Once the Prowler pilot indicated he was at full power, the steam catapult was triggered and the EA-6B shot along the deck. Thirty seconds later the second Prowler launched from the port catapult. Both aircraft took up a south-westerly heading and began climbing to their pre-briefed altitude of thirty-two thousand feet.
‘Climax, Zapper formation is switching to discrete.’
‘Zapper, Climax. Roger.’
The Prowler crews switched frequencies simultaneously.
‘Zapper Two.’
‘Two from One, roger. Break, break. Alpha Three, this is Zapper formation in the climb to three two zero heading two three five and squawking mode three alpha code four three two one.’

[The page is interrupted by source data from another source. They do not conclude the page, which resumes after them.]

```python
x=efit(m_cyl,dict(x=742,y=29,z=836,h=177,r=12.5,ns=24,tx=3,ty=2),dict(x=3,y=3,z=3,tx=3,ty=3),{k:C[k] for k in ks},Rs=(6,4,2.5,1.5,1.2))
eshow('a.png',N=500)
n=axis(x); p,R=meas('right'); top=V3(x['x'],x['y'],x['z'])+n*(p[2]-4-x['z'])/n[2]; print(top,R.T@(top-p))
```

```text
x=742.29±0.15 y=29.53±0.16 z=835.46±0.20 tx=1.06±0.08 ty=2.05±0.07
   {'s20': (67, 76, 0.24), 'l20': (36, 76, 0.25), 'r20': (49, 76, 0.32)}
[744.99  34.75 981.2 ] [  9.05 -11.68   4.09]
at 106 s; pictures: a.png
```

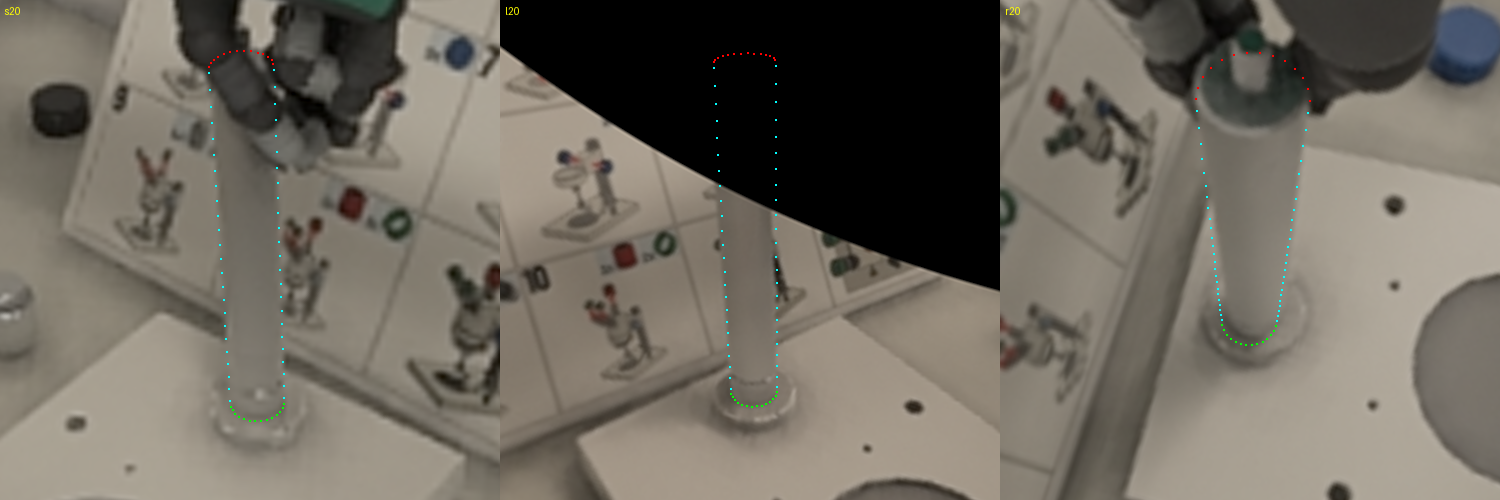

‘Zapper, Alpha Three, you’re identified. Maintain heading and call level at three two zero. Squawk standby. No traffic at present.’
‘Roger, Alpha Three.’
On launch, they were over five hundred miles from the Korean Peninsula, and at that height they were still well below the radar horizon of any DPRK surveillance sites.
The range/height calculation as it relates to radar coverage is simple enough: because of the curvature of the Earth, an aircraft at an altitude of five thousand feet will paint on a surveillance radar at a range of about fifty miles. To ensure the Prowlers stayed undetected, the Hawkeye would instruct them to begin descent before they reached the theoretical radar horizon, and set them up in a holding pattern at least one hundred miles from the east coast of the peninsula. From that point, they would be able to hit the first of the North Korean radar sites, assuming their assistance was needed, in less than twelve minutes.

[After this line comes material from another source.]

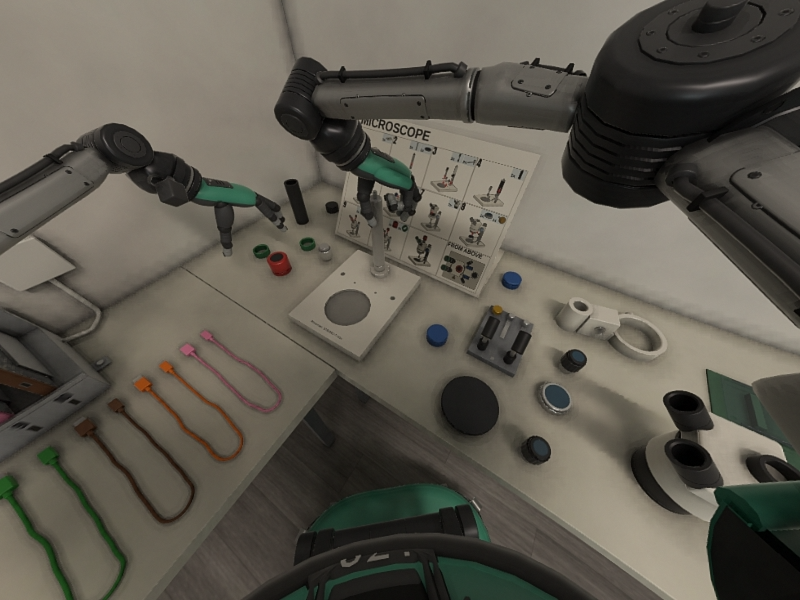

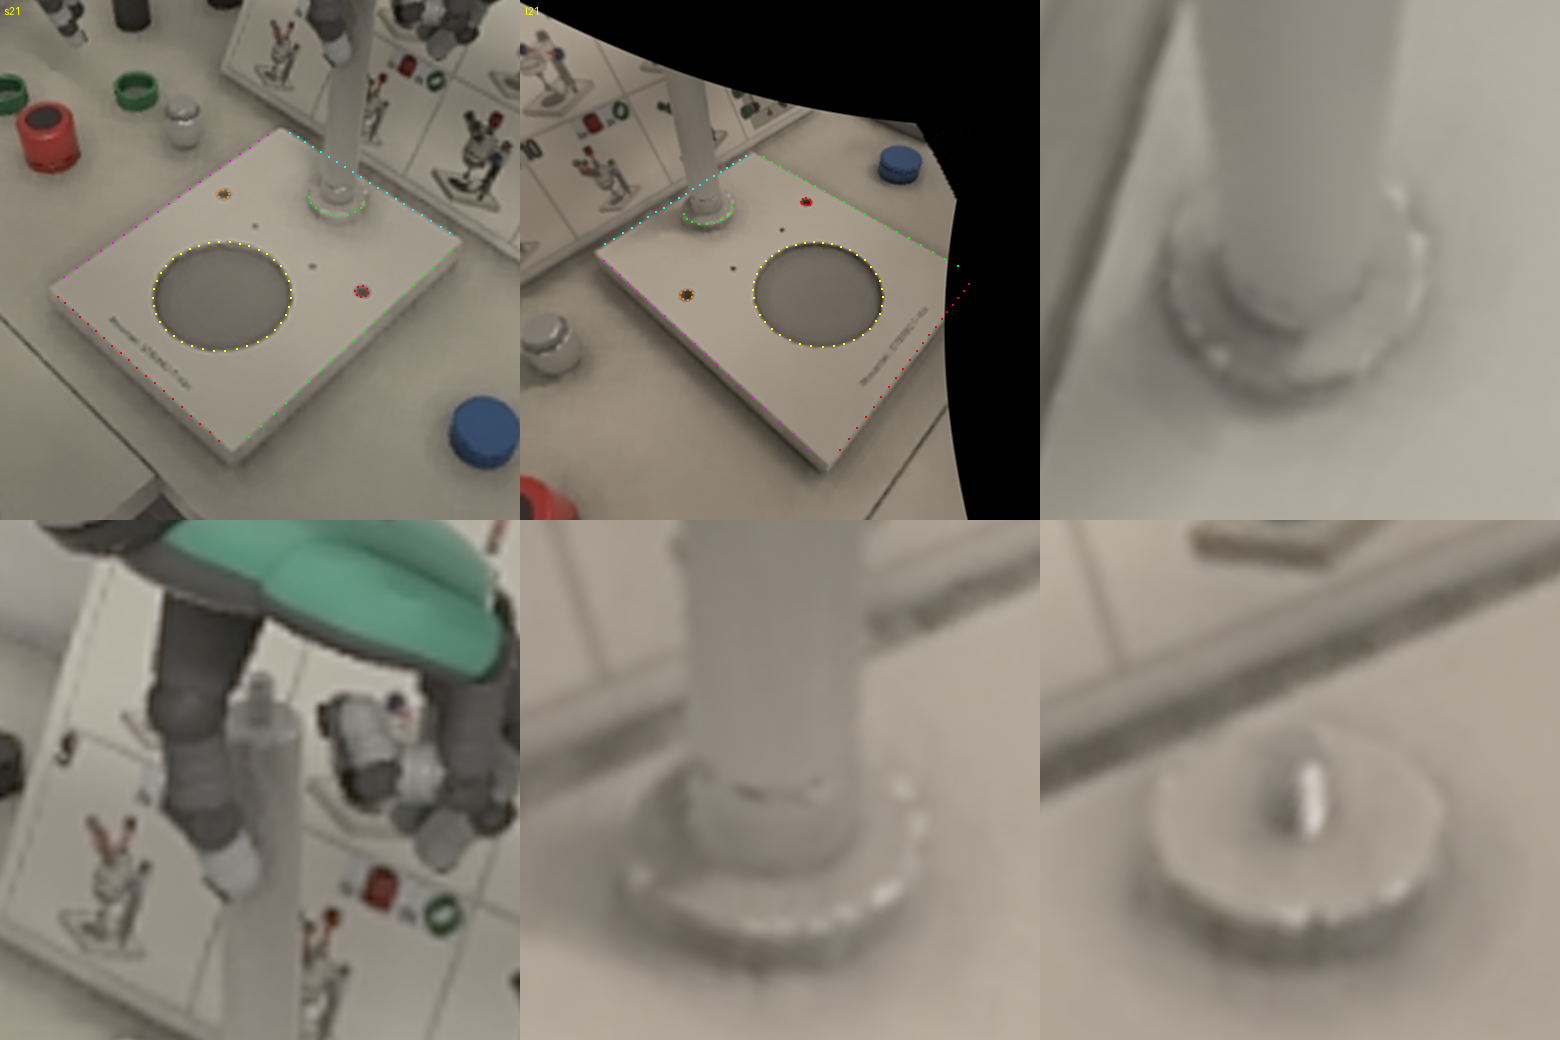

Cobra and Viper formation, Sea of Japan
Flying in formation at well over four hundred miles an hour and less than five hundred feet above the surface of the sea, a pilot’s concentration has to be absolute. A split-second’s inattention and the Harrier could plunge into the waves or plough into another aircraft, and the four GR9s had widened their formation slightly to provide an added margin of safety.

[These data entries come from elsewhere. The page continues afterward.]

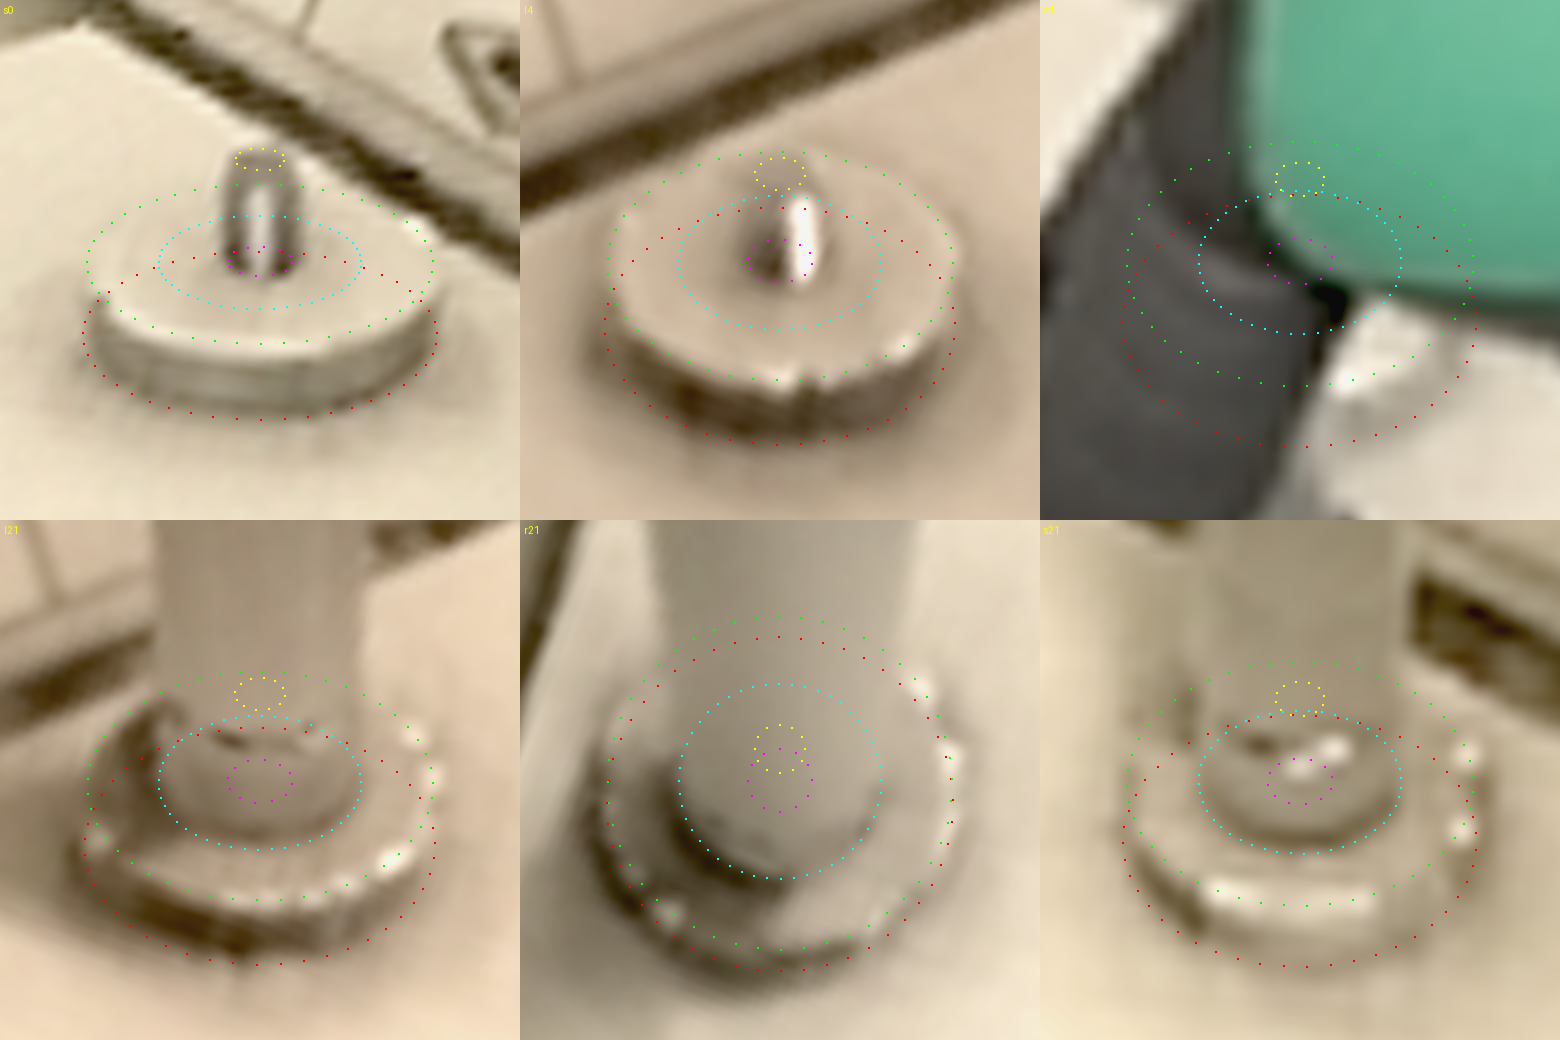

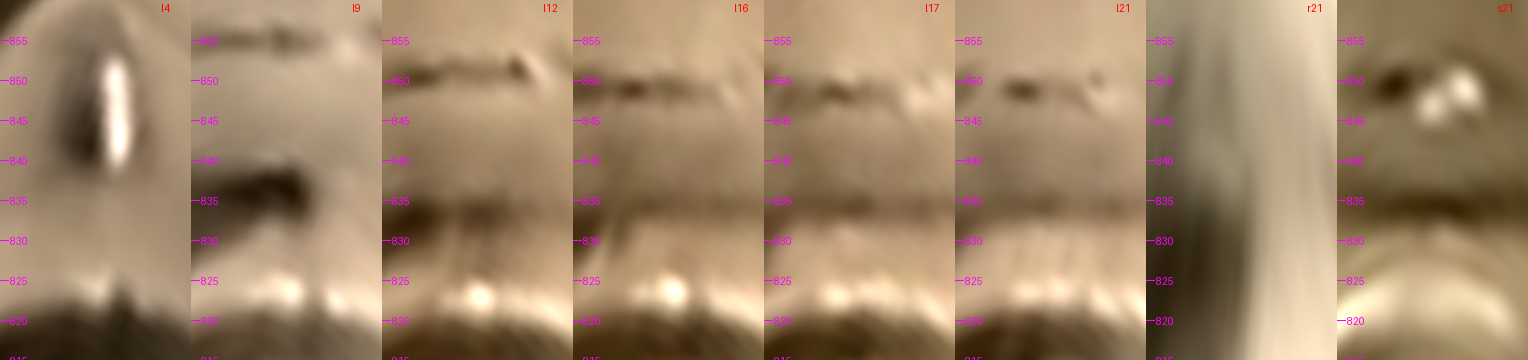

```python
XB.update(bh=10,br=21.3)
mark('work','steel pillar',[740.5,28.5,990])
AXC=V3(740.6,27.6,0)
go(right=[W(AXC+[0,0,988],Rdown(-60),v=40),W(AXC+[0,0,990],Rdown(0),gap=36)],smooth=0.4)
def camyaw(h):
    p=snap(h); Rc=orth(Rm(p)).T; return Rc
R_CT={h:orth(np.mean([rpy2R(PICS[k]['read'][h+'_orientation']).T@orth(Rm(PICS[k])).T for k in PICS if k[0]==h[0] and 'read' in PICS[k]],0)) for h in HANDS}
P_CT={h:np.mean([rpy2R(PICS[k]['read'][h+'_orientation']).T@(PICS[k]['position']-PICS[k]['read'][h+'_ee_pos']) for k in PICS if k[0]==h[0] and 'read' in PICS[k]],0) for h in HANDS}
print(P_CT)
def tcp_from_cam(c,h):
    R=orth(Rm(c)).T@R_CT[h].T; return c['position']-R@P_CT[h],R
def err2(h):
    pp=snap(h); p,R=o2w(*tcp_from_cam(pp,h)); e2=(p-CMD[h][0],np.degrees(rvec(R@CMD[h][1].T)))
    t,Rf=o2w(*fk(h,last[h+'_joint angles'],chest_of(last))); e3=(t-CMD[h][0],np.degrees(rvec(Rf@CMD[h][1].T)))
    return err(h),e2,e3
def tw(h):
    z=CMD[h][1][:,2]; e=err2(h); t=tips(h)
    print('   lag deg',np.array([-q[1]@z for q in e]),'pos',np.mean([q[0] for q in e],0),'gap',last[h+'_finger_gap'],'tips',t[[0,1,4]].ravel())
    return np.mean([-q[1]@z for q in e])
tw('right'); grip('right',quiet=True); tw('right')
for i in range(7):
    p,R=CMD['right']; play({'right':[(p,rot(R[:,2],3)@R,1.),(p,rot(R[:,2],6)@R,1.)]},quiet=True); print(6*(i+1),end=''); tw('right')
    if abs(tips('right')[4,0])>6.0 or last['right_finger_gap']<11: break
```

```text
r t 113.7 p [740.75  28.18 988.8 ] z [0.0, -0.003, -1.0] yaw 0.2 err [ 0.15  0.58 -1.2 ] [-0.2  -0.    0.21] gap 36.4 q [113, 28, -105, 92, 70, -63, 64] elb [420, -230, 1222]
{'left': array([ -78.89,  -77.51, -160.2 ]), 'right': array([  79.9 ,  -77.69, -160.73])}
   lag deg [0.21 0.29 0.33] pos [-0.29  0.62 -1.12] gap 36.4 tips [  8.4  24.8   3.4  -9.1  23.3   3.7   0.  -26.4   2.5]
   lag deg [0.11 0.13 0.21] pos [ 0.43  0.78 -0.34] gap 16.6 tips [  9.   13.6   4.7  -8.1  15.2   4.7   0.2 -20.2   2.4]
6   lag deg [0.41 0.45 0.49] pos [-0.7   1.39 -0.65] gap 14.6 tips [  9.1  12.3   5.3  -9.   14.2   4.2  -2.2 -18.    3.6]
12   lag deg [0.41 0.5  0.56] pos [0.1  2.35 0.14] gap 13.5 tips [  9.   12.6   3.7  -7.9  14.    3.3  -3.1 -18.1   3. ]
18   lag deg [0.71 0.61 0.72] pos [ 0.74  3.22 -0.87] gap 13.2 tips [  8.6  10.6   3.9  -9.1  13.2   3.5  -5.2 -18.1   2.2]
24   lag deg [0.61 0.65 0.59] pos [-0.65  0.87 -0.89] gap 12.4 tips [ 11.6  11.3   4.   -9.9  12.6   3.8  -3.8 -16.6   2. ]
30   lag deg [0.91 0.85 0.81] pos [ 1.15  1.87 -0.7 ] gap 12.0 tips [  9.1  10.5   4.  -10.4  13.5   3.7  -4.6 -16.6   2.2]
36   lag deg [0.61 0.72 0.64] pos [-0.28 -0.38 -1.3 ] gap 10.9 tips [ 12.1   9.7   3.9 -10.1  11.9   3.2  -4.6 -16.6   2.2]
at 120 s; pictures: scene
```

‘Vipers, Cobra One. Stand by for split in thirty seconds.’
Richter took his eyes off the view through the windscreen for the bare few seconds it took to visually check his cockpit, then looked back.
‘Split now, now, now. Good hunting, Vipers.’
But as the tracks of the two pairs of Harriers diverged, the AEW Sea King radar controller passed his first traffic information message, and it wasn’t good news.
‘Cobras, Vipers, November Alpha. Picture Charlie. Launches from the airfields at T’ae’tan, Nuchonri, Kuupri, Wonsan, Toksan and Ŏrang. Multiple bandits, all tracking towards the east coast of the peninsula. Stand by for numbers and locations.’
‘Shit,’ Richter muttered. ‘That’s all we needed.’
USS Enterprise , North Pacific Ocean
The first Hornet taxied to the starboard bow catapult, expertly directed by a marshaller, and stopped with its nosewheel in precisely the right spot. The holdback – a steel bar designed to stop the aircraft moving forwards when the engines were run up to full power prior to launch – was attached to the rear of the nosewheel landing gear, and the front hitched to the catapult itself. Steam swirled around the men carrying out these tasks, giving the scene a somewhat surreal appearance.